I rated Lowe well enough to be an AB. Remember we were picking the likes of George Bridge above such players so theres no disputing a lot of bad decisions have been made by those last two coaches. Does a team like the ABs need a finicky winger who you have to adapt and change a lot of your style with to get benefit from? No, not really. But he still would have been a basic improvement on players like even Savea at the tail of his career, Bridge, and could even have converted into the answer of replacing Beauden at the back. Instead we persisted with NMS, Naholo, Havili, Reece, all players we would have cared even less about losing and all because Rieko had Lowe's number 11 jersey nailed down.


He was of course only 23 when he decided to leave, it was back in the beggining of the period they had started retaining players (from 2018 onwards I think, they came out saying theyre going to be more aggressive at some point). So he might, all of them, only just missed out.


The main point that Ed made is that situations like Lowe's, Aki's, JGP's, aren't going to happen in future. That's a bit of a "NZ" only problem, because those players need to reach such a high standard to be chosen by the All Blacks, were as a country like Ireland wants them a lot earlier like that. This is basically the 'ready in 3 years' concept Ireland relied on, versus the '5 years and they've left' concept' were that player is now ready to be chosen by the All Blacks (given a contract to play Super, ala SBW, and hopefully Manu).


The 'mercenary' thing that will take longer to expire, and which I was referring to, is the grandparents rule.
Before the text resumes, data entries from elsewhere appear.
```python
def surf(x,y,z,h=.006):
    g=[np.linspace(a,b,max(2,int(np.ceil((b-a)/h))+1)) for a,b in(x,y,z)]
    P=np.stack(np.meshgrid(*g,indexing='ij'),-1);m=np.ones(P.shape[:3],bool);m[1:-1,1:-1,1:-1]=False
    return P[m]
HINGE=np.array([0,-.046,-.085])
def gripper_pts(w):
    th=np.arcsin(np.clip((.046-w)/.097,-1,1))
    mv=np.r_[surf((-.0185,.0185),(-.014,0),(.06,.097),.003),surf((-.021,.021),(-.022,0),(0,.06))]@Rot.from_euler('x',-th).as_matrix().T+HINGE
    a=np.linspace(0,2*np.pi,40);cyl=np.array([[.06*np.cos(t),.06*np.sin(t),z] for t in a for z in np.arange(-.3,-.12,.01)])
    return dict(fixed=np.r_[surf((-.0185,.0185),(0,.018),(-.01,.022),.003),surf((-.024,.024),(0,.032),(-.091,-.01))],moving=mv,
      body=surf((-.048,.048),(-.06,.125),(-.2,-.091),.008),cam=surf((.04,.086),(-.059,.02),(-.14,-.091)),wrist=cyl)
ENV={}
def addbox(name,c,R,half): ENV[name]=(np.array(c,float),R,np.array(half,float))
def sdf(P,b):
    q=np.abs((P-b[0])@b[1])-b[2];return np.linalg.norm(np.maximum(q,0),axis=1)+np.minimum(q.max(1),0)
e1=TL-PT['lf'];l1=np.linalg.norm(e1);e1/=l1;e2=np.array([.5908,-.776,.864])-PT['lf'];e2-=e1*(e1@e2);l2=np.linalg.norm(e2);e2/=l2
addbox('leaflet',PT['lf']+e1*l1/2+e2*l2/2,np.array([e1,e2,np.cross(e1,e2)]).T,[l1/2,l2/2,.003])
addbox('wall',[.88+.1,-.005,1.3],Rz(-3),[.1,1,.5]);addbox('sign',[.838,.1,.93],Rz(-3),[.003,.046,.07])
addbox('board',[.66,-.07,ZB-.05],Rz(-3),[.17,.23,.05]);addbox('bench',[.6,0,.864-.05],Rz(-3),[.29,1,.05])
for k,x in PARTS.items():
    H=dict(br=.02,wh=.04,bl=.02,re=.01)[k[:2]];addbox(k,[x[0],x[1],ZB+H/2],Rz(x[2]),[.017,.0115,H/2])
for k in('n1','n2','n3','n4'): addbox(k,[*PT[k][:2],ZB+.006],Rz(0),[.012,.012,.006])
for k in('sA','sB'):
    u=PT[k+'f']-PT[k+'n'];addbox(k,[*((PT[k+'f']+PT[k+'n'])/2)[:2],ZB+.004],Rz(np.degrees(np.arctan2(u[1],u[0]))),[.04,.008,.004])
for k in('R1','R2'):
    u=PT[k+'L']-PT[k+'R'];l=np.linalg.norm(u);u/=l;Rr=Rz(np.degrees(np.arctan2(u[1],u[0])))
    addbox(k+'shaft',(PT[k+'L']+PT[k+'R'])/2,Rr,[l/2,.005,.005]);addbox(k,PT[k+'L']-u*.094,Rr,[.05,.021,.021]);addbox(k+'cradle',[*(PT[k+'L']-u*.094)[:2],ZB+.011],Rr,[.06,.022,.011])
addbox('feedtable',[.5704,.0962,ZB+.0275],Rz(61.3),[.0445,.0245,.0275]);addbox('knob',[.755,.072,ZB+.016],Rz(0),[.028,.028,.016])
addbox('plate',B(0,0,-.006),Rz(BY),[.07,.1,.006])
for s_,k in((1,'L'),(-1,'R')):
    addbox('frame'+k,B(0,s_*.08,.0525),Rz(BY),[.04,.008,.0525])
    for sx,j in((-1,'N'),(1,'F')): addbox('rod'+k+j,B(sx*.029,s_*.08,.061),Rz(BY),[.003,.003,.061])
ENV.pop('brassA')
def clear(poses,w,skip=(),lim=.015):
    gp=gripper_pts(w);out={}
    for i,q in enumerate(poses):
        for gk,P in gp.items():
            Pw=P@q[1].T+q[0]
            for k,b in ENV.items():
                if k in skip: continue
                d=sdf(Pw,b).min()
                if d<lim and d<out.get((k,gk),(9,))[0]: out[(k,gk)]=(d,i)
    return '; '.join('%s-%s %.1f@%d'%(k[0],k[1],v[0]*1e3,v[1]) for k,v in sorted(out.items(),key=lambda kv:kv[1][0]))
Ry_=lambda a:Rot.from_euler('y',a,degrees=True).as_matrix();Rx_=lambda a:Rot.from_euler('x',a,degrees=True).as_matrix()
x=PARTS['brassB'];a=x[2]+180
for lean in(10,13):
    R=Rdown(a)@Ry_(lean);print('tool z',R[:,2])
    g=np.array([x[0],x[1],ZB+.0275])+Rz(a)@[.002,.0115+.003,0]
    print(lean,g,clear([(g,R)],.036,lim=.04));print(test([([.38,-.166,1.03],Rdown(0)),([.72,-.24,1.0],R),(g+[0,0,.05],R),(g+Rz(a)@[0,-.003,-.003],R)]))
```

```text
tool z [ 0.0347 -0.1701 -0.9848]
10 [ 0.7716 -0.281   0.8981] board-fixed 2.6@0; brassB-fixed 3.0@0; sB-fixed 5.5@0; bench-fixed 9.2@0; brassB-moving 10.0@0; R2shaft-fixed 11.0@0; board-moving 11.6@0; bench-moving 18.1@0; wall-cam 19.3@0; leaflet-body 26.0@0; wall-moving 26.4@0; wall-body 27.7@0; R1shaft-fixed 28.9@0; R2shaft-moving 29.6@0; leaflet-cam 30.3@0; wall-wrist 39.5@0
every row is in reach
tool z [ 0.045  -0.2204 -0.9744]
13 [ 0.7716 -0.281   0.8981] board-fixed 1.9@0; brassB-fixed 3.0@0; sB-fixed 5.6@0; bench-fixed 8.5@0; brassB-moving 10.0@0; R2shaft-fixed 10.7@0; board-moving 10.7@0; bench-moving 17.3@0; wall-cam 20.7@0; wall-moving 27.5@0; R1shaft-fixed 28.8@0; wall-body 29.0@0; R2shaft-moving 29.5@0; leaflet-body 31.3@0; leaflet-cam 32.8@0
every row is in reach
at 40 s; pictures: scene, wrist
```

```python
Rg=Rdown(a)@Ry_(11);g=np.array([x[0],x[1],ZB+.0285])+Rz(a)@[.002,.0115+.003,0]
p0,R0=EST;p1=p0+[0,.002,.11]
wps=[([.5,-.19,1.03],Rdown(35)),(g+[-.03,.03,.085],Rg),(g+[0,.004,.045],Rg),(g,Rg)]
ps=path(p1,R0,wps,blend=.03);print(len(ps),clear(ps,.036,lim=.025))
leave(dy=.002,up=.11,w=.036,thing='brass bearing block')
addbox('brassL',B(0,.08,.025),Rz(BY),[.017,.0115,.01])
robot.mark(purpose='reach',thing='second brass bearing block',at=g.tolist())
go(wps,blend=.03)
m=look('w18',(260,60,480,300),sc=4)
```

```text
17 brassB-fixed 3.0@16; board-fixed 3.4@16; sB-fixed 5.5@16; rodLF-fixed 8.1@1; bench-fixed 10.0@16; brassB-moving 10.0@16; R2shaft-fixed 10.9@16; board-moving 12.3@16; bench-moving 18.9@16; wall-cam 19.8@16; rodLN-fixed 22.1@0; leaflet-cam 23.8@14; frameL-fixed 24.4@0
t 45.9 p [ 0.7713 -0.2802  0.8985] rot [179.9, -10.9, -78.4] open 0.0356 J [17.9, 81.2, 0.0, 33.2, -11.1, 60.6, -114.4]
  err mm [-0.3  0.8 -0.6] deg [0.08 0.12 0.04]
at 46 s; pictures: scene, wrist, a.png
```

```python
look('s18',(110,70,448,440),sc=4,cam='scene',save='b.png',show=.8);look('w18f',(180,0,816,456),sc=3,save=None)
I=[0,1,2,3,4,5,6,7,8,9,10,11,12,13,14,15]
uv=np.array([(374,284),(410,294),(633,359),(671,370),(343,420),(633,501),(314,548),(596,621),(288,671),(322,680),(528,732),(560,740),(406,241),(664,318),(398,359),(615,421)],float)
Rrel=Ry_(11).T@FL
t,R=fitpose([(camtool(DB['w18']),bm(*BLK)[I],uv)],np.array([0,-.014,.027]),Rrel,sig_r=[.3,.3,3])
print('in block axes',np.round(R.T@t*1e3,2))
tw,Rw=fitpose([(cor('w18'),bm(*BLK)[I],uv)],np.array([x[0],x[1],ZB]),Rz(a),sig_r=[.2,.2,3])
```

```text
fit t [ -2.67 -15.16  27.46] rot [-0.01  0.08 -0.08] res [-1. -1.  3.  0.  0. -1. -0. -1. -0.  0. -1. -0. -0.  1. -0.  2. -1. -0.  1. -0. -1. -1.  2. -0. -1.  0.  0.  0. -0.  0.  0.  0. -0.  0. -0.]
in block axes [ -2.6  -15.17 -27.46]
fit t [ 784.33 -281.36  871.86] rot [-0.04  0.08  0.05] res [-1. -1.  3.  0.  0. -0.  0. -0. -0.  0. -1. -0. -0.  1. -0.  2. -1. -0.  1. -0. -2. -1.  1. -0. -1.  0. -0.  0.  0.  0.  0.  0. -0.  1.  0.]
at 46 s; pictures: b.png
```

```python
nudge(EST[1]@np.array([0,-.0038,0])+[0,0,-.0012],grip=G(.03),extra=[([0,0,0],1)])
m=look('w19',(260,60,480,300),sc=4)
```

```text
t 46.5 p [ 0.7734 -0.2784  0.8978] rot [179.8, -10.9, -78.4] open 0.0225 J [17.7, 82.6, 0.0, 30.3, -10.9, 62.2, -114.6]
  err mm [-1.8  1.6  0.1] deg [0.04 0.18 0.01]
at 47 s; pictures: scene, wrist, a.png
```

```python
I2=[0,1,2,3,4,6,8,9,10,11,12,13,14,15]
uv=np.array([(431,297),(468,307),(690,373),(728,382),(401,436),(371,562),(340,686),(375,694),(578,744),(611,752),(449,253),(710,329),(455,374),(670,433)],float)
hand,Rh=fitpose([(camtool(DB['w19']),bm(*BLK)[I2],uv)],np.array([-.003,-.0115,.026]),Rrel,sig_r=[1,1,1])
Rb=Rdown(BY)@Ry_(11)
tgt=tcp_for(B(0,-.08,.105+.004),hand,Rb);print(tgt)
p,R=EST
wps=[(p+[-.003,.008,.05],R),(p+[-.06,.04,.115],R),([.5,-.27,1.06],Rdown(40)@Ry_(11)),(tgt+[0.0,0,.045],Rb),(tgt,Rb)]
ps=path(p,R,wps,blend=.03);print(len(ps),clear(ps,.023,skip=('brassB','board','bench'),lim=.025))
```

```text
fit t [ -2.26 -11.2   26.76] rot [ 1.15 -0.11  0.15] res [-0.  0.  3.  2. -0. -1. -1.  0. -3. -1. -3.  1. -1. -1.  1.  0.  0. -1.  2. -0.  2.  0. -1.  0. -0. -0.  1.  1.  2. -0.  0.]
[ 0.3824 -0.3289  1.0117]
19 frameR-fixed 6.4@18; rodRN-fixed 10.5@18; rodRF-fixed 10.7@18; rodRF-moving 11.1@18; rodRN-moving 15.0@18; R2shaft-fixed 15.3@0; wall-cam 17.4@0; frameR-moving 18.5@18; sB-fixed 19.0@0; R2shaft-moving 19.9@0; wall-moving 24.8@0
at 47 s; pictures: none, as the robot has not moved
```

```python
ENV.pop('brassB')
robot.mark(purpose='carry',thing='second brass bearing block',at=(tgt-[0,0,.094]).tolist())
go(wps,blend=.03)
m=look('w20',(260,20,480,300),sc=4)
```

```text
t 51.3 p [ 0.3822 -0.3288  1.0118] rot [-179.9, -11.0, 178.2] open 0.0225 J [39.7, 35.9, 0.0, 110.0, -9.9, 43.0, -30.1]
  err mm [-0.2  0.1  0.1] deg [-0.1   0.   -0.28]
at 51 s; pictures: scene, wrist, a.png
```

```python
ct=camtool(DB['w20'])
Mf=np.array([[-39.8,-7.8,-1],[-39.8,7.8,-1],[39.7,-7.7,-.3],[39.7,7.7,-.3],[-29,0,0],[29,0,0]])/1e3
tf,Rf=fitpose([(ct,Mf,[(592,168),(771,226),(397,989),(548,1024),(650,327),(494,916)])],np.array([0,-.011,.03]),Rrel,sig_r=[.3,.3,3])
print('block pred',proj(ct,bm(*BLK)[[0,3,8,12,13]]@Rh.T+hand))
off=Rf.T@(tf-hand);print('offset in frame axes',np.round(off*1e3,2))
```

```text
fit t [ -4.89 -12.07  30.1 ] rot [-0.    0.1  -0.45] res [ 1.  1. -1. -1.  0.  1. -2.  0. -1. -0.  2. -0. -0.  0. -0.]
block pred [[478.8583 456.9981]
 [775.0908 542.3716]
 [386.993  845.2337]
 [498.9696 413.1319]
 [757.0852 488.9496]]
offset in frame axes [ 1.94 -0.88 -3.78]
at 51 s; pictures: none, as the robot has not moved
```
The new kids coming through now aren't going to have as many gp born overseas, so the amount of players that can leave with a prospect of International rugby offer are going to drop dramatically at some point. All these kiwi fellas playing for a PI, is going to stop sadly.


The new era problem that will replace those old concerns is now French and Japanese clubs (doing the same as NRL teams have done for decades by) picking kids out of school. The problem here is not so much a national identity one, than it is a farm system where 9 in 10 players are left with nothing. A stunted education and no support in a foreign country (well they'll get kicked out of those countries were they don't in Australia).


It's the same sort of situation were NZ would be the big guy, but there weren't many downsides with it. The only one I can think was brought up but a poster on this site, I can't recall who it was, but he seemed to know a lot of kids coming from the Islands weren't really given the capability to fly back home during school xms holidays etc. That is probably something that should be fixed by the union. Otherwise getting someone like Fakatava over here for his last year of school definitely results in NZ being able to pick the cherries off the top but it also allows that player to develop and be able to represent Tonga and under age and possibly even later in his career. Where as a kid being taken from NZ is arguably going to be worse off in every respect other than perhaps money. Not going to develop as a person, not going to develop as a player as much, so I have a lotof sympathy for NZs case that I don't include them in that group but I certainly see where you're coming from and it encourages other countries to think they can do the same while not realising they're making a much worse experience/situation.